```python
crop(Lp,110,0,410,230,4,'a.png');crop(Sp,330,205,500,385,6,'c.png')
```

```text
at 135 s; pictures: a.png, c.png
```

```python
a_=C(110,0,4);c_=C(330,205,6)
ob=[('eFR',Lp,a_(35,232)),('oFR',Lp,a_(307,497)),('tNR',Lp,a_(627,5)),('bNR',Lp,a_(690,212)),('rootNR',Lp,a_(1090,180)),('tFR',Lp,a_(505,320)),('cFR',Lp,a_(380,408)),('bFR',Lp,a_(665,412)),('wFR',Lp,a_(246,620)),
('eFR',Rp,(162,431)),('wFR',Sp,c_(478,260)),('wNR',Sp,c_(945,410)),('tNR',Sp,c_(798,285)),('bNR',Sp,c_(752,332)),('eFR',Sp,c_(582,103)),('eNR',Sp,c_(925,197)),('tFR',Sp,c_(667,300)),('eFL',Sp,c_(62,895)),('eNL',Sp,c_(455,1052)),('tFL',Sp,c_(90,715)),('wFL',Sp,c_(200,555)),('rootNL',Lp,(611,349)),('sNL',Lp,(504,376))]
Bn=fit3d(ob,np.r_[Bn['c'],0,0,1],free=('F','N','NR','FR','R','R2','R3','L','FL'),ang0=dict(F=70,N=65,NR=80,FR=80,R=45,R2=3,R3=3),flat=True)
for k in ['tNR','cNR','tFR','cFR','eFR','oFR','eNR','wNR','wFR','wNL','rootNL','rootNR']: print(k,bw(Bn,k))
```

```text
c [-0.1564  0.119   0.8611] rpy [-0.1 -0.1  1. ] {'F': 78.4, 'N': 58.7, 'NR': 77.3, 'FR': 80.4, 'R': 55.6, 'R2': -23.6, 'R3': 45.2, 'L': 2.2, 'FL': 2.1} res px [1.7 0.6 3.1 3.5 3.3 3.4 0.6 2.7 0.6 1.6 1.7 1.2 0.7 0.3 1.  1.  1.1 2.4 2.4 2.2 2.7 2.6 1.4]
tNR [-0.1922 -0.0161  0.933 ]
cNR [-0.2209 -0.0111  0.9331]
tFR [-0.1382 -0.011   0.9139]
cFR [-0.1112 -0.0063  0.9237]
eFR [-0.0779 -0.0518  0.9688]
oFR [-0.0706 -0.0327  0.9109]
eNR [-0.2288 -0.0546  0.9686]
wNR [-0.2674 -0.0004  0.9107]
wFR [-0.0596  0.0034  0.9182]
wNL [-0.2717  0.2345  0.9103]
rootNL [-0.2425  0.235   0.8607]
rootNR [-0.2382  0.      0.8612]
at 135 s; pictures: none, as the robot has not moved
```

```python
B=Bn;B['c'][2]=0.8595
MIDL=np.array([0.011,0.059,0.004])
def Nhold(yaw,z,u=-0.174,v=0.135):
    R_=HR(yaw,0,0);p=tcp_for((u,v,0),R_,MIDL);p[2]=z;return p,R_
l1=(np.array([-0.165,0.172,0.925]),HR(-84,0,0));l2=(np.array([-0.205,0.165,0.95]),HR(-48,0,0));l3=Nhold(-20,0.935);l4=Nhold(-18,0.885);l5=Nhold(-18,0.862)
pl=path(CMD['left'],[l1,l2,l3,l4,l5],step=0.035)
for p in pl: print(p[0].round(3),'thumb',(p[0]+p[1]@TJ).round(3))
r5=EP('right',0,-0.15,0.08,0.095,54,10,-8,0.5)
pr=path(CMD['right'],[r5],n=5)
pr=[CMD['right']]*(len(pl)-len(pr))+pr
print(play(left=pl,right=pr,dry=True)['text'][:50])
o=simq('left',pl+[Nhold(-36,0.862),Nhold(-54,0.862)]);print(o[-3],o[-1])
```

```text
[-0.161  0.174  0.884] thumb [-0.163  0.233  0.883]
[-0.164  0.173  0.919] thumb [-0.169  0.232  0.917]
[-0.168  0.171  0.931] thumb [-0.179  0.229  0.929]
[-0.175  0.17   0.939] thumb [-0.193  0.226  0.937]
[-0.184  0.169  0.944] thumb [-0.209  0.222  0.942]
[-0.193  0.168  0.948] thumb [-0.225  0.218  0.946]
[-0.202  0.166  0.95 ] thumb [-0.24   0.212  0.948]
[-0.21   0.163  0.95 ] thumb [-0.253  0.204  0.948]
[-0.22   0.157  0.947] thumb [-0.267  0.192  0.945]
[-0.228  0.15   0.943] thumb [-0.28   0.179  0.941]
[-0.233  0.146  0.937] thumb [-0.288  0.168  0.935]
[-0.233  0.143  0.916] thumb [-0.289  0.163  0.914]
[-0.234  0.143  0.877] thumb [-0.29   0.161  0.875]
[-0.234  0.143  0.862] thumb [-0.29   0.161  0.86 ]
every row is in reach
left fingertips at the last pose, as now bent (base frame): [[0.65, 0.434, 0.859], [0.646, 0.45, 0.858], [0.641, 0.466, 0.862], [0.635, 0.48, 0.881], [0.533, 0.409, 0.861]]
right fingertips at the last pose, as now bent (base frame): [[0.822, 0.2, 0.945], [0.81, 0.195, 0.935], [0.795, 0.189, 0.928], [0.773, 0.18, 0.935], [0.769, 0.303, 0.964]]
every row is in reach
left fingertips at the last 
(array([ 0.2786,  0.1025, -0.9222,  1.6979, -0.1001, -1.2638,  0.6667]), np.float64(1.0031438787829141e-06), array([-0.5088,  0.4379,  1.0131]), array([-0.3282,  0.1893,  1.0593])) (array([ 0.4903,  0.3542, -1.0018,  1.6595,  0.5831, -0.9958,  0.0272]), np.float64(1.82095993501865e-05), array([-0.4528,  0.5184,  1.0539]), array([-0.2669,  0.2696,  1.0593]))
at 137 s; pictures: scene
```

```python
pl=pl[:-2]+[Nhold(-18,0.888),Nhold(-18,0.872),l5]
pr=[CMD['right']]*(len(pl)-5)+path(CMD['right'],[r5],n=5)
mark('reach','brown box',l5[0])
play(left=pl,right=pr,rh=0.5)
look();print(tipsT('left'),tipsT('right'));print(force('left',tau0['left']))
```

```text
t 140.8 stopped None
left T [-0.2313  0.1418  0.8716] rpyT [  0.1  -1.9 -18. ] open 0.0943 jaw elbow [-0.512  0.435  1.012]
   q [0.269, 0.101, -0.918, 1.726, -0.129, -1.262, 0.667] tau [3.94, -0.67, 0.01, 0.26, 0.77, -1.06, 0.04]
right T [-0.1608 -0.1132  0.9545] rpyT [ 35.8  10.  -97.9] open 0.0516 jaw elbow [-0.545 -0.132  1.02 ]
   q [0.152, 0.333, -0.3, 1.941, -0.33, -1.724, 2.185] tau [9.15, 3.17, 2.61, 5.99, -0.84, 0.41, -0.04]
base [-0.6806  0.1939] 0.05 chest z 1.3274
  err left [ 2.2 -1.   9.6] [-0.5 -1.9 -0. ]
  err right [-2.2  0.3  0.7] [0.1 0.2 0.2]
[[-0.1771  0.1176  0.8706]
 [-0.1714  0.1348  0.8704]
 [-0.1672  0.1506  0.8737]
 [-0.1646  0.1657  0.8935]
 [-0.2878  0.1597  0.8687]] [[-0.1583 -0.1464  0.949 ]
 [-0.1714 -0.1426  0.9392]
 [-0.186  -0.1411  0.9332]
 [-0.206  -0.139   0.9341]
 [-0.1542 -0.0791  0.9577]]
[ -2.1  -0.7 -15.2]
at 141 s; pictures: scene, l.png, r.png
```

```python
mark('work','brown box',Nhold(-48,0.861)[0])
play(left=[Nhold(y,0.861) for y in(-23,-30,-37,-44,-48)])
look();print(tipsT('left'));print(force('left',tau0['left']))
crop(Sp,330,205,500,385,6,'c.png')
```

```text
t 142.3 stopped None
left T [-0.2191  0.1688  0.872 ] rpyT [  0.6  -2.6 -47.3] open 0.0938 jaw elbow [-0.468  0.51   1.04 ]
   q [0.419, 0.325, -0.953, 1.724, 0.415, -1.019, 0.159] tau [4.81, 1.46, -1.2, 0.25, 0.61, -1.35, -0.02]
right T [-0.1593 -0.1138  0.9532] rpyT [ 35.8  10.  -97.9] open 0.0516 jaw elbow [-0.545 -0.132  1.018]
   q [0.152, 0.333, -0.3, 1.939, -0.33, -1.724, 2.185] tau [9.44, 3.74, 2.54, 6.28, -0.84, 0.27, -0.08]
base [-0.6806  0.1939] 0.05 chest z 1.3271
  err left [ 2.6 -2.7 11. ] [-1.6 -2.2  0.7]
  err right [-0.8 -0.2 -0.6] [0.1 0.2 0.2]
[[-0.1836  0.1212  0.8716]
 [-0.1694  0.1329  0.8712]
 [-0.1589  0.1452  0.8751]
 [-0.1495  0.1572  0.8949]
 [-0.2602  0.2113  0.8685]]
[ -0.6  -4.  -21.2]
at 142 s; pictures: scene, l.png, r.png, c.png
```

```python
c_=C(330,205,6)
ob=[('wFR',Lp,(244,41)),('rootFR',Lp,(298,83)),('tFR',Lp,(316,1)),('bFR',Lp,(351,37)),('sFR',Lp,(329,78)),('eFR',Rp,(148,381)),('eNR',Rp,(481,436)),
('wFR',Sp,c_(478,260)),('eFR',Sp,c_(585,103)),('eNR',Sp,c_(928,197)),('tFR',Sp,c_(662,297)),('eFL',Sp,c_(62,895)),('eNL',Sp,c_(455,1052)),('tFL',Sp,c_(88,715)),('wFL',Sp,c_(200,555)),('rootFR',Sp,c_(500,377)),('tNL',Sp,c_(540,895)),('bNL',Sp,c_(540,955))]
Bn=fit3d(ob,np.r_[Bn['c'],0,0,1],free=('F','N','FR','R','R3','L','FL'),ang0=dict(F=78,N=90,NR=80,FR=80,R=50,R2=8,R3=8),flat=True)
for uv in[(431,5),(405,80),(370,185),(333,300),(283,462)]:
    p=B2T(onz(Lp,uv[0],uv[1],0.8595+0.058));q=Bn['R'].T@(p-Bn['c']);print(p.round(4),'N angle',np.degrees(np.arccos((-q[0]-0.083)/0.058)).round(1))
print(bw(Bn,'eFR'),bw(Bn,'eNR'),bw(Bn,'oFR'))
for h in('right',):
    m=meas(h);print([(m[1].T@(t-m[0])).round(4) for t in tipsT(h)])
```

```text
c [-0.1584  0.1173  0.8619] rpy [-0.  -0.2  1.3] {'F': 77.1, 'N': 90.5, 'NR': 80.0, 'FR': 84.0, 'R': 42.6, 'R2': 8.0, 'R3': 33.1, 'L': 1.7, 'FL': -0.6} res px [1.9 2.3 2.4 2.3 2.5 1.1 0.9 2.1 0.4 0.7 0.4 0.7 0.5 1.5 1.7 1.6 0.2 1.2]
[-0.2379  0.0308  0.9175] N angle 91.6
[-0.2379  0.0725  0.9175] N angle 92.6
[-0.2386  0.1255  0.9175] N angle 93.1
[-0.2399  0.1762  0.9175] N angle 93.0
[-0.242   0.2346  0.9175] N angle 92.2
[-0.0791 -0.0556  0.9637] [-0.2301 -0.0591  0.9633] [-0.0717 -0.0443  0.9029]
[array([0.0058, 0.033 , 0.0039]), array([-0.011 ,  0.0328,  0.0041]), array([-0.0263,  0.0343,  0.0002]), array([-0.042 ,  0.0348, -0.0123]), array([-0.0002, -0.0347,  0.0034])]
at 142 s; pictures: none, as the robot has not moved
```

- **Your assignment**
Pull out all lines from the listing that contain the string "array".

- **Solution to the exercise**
MIDL=np.array([0.011,0.059,0.004])
l1=(np.array([-0.165,0.172,0.925]),HR(-84,0,0));l2=(np.array([-0.205,0.165,0.95]),HR(-48,0,0));l3=Nhold(-20,0.935);l4=Nhold(-18,0.885);l5=Nhold(-18,0.862)
(array([ 0.2786,  0.1025, -0.9222,  1.6979, -0.1001, -1.2638,  0.6667]), np.float64(1.0031438787829141e-06), array([-0.5088,  0.4379,  1.0131]), array([-0.3282,  0.1893,  1.0593])) (array([ 0.4903,  0.3542, -1.0018,  1.6595,  0.5831, -0.9958,  0.0272]), np.float64(1.82095993501865e-05), array([-0.4528,  0.5184,  1.0539]), array([-0.2669,  0.2696,  1.0593]))
[array([0.0058, 0.033 , 0.0039]), array([-0.011 ,  0.0328,  0.0041]), array([-0.0263,  0.0343,  0.0002]), array([-0.042 ,  0.0348, -0.0123]), array([-0.0002, -0.0347,  0.0034])]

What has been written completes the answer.